Green comet visible over Western Pa. tonight if clouds cooperate

Feb. 1—The so-called green comet will make its closest approach to Earth in about 50,000 years tonight, but whether you'll see it in the skies above Western Pennsylvania is debatable.

"Unfortunately, we're going to have increasing cloudiness overnight," said Lee Hendricks, a meteorologist with the National Weather Service in Moon.

"Some of those clouds will be thin, so there's a chance you might see it," he added. "I give it a 50-50 peak chance."

If the weather cooperates, viewers in the Northern Hemisphere who can find a spot away from significant light pollution will be able to see it, albeit faintly, without a telescope.

They will need to look to the northern sky between the Big Dipper and the North Star. It will be visible as a fuzzy smudge of light, possibly with a greenish cast.

If the atmosphere doesn't allow for naked-eye viewing, they can check out Live View of Comet C/2022 E3 on YouTube or tune in to the Virtual Telescope Project's livestream beginning at 11 p.m.

The comet, known to astronomers as C/2022 E3 (ZTF), will come within 26.4 million miles of Earth tonight, its closest approach in about 50,000 years, stretching back to the Neanderthal age. It is traveling at about 128,5000 miles per hour.

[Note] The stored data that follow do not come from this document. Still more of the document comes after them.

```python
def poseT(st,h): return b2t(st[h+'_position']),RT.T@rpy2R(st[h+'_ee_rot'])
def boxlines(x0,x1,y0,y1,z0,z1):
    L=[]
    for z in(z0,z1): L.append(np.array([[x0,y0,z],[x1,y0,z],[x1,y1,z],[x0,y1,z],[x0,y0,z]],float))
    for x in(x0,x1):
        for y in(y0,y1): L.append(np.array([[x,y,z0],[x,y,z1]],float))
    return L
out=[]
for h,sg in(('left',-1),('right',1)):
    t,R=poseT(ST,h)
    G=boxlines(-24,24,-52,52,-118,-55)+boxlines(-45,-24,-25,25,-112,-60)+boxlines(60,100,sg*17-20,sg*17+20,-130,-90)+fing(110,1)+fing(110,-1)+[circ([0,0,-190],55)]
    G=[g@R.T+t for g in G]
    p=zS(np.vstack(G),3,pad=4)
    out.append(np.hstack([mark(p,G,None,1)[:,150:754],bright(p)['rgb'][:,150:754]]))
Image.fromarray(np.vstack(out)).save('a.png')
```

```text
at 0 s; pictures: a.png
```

Its greenish hue comes from the gas that makes up the coma, a temporary atmosphere surrounding its rocky core.

When a comet streaks past a star, energy from the star — in this case, the sun — vaporizes the comet's ices into gas, forming the coma. The color of that coma comes from the type of gas present.

Some of the gas around C/2022 (ZTF) contains diatomic carbon. When those molecules are hit by ultraviolet radiation, they glow green.

The green comet was spotted last March by astronomers using the Zwicky Transient Facility at the Palomar Observatory in California. It isn't expected to make another pass by Earth for millions of years.